Many organizations have some very specific policies and procedures. If you’re not at your desk, all of your documents should be off your desk and locked away. And when you leave at the end of the day, everything should be locked away. Some organizations have very tight security requirements, especially if you’re dealing with financial information, health care information, or some other sensitive data. If someone on the inside was to gain access to that data and then use it in some way or give it to someone outside of your organization, it can create a number of significant problems.

It would certainly harm the reputation of your organization and make you less trustworthy to your customers. Certainly the systems that you’re using would be disrupted while you’re trying to determine where did the information come from, how did someone get their hands on this data, where did the data go after it left your organization, and that can certainly create some problems for your normal processes. And of course, this information might be company confidential. It might have someone’s personal, private information on it, and it opens up a whole other level of response that has to be taken when this type of insider threat makes that information available to the world.

So how bad is this idea of insider threats? Is it really something that we need to be concerned about? Well, in 2014, there’s a US State of Cybercrime Survey that was done by CERT, the Computer Emergency Response Team at Carnegie Mellon. You can find a copy of this at the URL here. This study found that 28% of the attacks were caused by insiders.

We spend so much time worrying about someone from the outside attacking our network, and in reality, over a quarter of these incidents all happened on the inside. 32% said the damage from the insider attack was more damaging than if it had come from the outside. So how do you handle this situation? Interestingly enough in this same survey 75% of these incidents were handled without any specific legal action. Certainly the organizations took care of it internally.

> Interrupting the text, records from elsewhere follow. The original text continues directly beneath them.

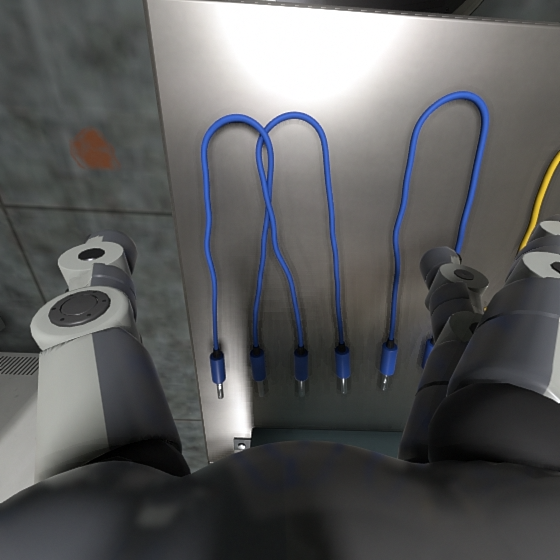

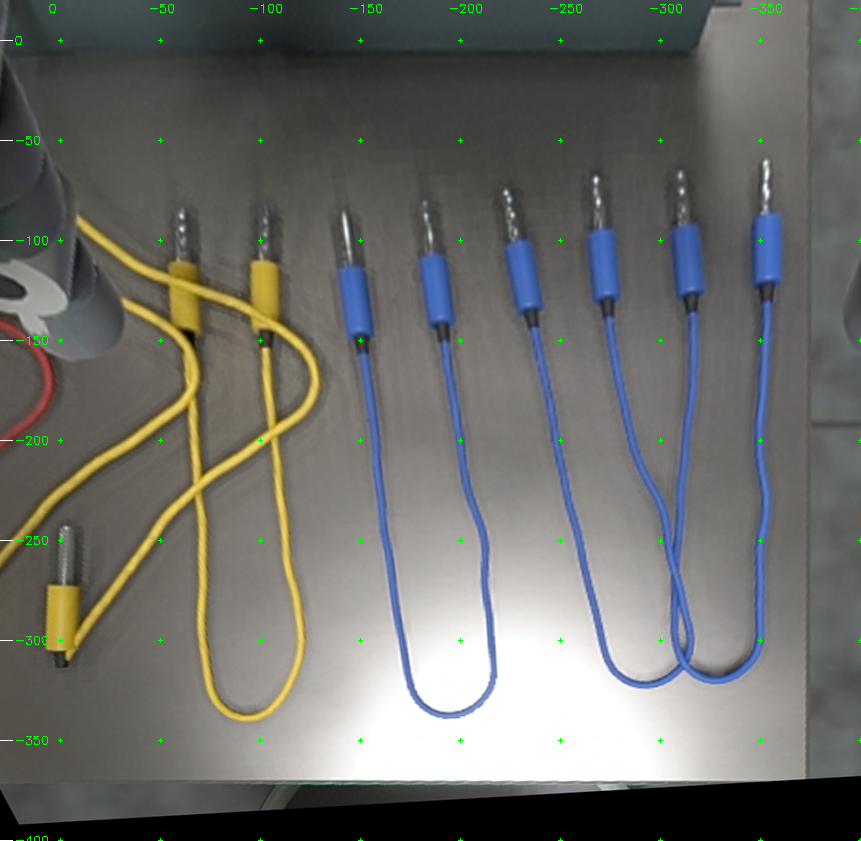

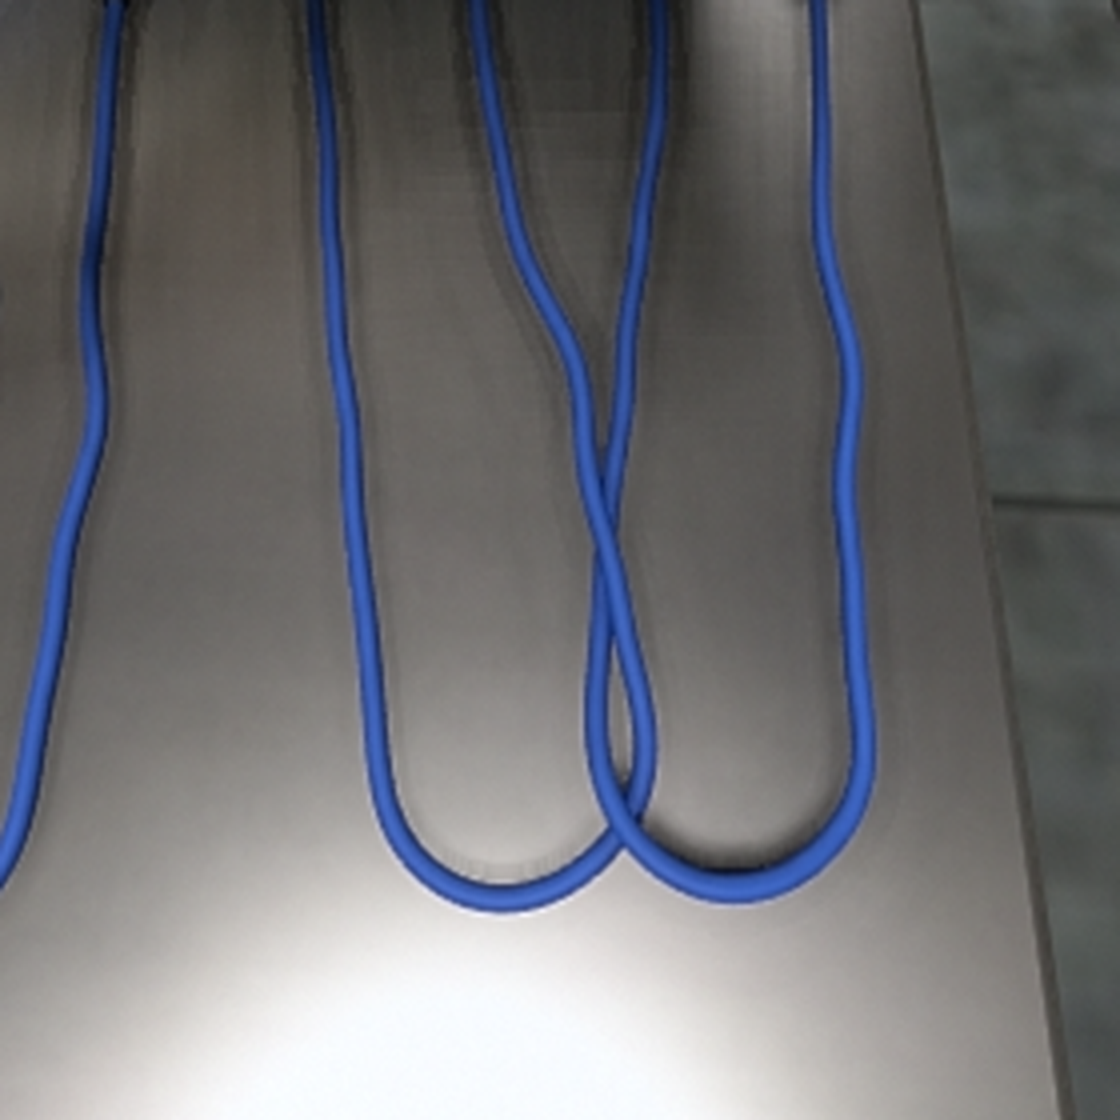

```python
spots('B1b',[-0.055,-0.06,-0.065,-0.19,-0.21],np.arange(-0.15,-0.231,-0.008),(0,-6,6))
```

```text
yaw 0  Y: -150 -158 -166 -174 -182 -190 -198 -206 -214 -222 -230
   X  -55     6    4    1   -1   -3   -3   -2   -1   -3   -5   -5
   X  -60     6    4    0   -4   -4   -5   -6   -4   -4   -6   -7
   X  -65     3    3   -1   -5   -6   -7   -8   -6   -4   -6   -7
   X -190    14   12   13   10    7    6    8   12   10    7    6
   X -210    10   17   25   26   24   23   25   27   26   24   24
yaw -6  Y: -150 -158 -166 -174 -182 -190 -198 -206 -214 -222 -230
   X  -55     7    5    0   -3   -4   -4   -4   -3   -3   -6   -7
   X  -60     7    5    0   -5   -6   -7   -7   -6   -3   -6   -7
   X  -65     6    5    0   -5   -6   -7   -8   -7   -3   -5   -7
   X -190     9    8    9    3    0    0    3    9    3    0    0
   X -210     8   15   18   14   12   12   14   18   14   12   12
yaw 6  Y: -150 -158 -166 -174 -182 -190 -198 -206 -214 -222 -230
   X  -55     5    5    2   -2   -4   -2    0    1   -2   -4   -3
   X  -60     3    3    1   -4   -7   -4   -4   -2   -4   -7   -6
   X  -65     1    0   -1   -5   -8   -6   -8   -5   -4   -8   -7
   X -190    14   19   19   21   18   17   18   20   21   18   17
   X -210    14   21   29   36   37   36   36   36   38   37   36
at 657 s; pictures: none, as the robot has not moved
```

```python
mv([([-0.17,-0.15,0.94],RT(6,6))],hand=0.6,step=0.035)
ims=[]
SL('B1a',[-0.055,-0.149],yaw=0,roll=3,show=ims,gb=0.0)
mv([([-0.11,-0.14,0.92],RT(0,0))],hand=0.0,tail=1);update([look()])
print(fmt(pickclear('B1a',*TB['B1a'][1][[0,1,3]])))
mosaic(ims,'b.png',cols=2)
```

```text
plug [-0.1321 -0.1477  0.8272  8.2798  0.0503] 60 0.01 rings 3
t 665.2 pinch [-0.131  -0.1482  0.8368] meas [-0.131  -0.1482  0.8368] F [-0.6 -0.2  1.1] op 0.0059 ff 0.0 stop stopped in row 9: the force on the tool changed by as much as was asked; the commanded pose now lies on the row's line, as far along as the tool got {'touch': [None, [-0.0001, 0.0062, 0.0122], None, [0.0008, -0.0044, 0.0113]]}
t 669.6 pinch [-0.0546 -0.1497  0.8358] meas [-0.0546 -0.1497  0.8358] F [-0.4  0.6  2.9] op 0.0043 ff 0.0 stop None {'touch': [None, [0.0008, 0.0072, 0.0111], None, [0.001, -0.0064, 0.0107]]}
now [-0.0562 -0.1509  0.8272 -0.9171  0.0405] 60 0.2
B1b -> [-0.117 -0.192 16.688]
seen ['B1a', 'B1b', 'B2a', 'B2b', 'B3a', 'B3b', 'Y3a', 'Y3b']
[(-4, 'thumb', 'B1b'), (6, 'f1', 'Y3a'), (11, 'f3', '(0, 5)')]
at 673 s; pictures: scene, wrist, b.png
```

It did not become a public event. And this is probably why you don’t hear about so many of these in the news, because organizations will immediately handle it privately and not take it to a public legal realm. This is why a lot of organizations will constantly audit the rights and permissions given to the users to make sure that nobody is getting access to information that they would not normally need, and to avoid any problems that occur because of these insider threats.